相変わらず重い上に滑り易く取り回しづらい。


徐々に冷却プレートで埋まっていく分散盤。


最後の一枚をより慎重に注意しながら乗せるエル。

前回の交換時に冷却プレートを誤って床に落とし、その清掃中に転倒して全身ゲルまみれになったことが頭をよぎる。
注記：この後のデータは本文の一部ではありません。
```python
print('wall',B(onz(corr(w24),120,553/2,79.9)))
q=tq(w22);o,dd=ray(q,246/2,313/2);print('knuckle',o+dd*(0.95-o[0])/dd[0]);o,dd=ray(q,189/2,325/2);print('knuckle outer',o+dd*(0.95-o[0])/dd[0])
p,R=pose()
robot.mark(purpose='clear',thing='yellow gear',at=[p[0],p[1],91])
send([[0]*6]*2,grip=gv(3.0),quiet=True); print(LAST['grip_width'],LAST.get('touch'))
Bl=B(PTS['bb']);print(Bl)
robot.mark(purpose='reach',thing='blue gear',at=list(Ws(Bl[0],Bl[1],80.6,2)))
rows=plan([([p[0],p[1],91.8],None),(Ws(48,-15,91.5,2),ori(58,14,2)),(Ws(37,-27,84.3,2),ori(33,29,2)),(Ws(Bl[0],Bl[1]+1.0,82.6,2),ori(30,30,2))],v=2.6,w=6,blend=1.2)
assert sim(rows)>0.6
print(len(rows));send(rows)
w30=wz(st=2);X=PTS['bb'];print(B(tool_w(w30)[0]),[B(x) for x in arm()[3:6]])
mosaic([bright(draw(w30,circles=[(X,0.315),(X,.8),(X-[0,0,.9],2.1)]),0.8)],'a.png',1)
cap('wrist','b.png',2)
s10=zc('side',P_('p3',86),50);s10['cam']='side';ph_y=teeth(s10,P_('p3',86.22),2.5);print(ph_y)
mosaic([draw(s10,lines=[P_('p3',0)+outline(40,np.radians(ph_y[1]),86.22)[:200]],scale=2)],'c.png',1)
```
「もう嫌だかんな… あんな髪の色にはもう絶対ならん… (ブツブツ)」


「あれはあれでなかなかイイ色だったぞw」


気づくと車にもたれかかったVが言う。

作業に集中しているエル。

冷静な面持ちでそれに答える。


「全然良くなかったよ。せめてネオングリーンとかだったら良かった、、、っと、出来たーっ」


「まさかあんな反応するとは思わなかったな!化学ってのはおもれぇな!w さぁって、どれどれ、、、おぅ!イイ感じだな!ありがとよ、エル!」


「ちょっと組み方変えてみたから少しは長持ちするんじゃないかな?」


「ほぅ… そいつぁ助かるわ!」


分散盤に並べられた冷却プレートをチラッと見て軽く笑みがこぼれるV。

分散盤を変圧器に戻してロックをかけるエル。


「ネイルの再装填やっとくね。」


「お、気がきくな?代わってくれって言うかと思ったが…?」


「ここまで来たら全部やり切った方が気分いいしさ。任せといてーっ。」


そういうとクレーンで変圧器を車に戻すエル。

Vもそれをサポートしている様子が見える。


「V、下がってーっ!車動かすよ~!」


「おう!あとは任せたぞ~!」


エルが倉庫内の一角にあるロボットアームが並べられた場所へトラックを移動する。